Written by James Robinson
Artwork by Steve Pugh
Color Artwork by GURU-eFX
Lettering by Cory Petit

When James Robinson left Earth 2 and effectively severed ties with DC, at least for the foreseeable future, I feared there would be an extended period of time without an on-going title being written by the outspoken and innovative Robinson. So when it was announced that the prolific writer was coming to Marvel I was ecstatic but the good news was far from over. Not only was the wait for Robinson’s return relatively brief but he was going to be writing an Invaders on-going series for the second phase of Marvel Now. I was over the moon! Robinson is arguably the most well suited writer working in comic books today to write an Invaders book. His mastery of super hero tropes and ability to tell character driven stories within the worlds of the fantastic and super powered are legendary.
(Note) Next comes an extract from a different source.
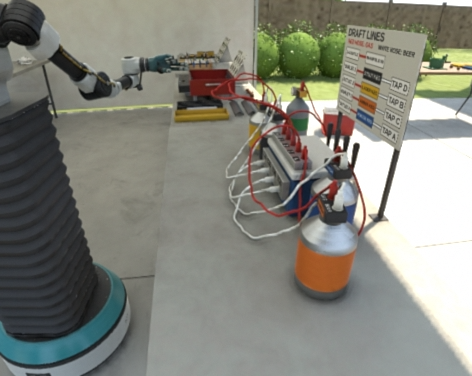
Robinson’s ground-breaking and ingenious run on Starman is thought of by many as the preeminent super hero narrative. In that imaginative and influential run, Robinson melds the cosmic elements of science fiction with the traditional super hero saga to create something far ahead of its time.
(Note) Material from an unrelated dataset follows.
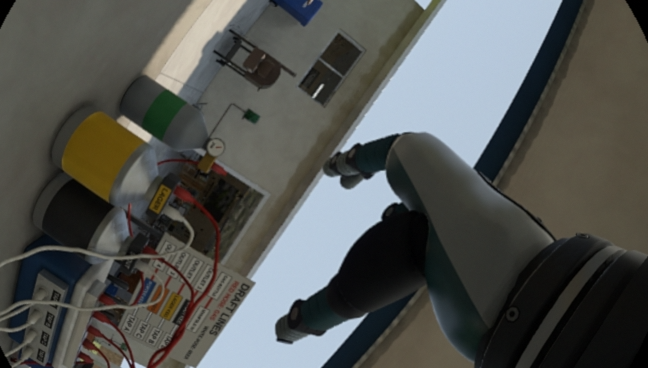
Here in the first issue of All-New Invaders, Robinson reunites four of the original WWII era members who until recently were thought to be dead or otherwise out of commission. However with Bucky back in action as the Winter Soldier and Jim Hammond returning as the Human Torch, Marvel put all the pieces for a successful re-launching of one of the oldest and most iconic teams in the extremely capable hands of James Robinson and Steve Pugh. This is a much more significant endeavor than Marvel’s previous attempts at establishing the Invaders as a first rate team on par with the Avengers and X-Men franchises. In light of the proven success of The Guardians of the Galaxy and the speculative success of the Inhumans, the Invaders are looking to make it a trifecta for Marvel perhaps more so than the Fantastic Four, who are coincidentally also being given a creative and directional makeover by Robinson in a few weeks, because of the eclectic nature of the individual members. Beyond reuniting these original characters, Robinson places the Invaders into the cosmically influenced world of Hickman’s Avengers making them relevant in a way they have never been before. The story picks up directly from the Marvel Now Point One Special that came out two weeks ago. If you have not read that before reading All-New Invaders #1 you might want to do so simply to have a better understanding of events involving the Kree and why they are here on Earth at the start of this issue. These events underlie the entire story and figure largely into the narrative involving Tanalth the Pursuer and her insatiable desire to kill Jim Hammond. The action in this book is epic, in fact when these two face off in the middle of the small town’s main street the ensuing pandemonium is on the scale of Superman and Zod’s battle in this summer’s divisive blockbuster, Man of Steel.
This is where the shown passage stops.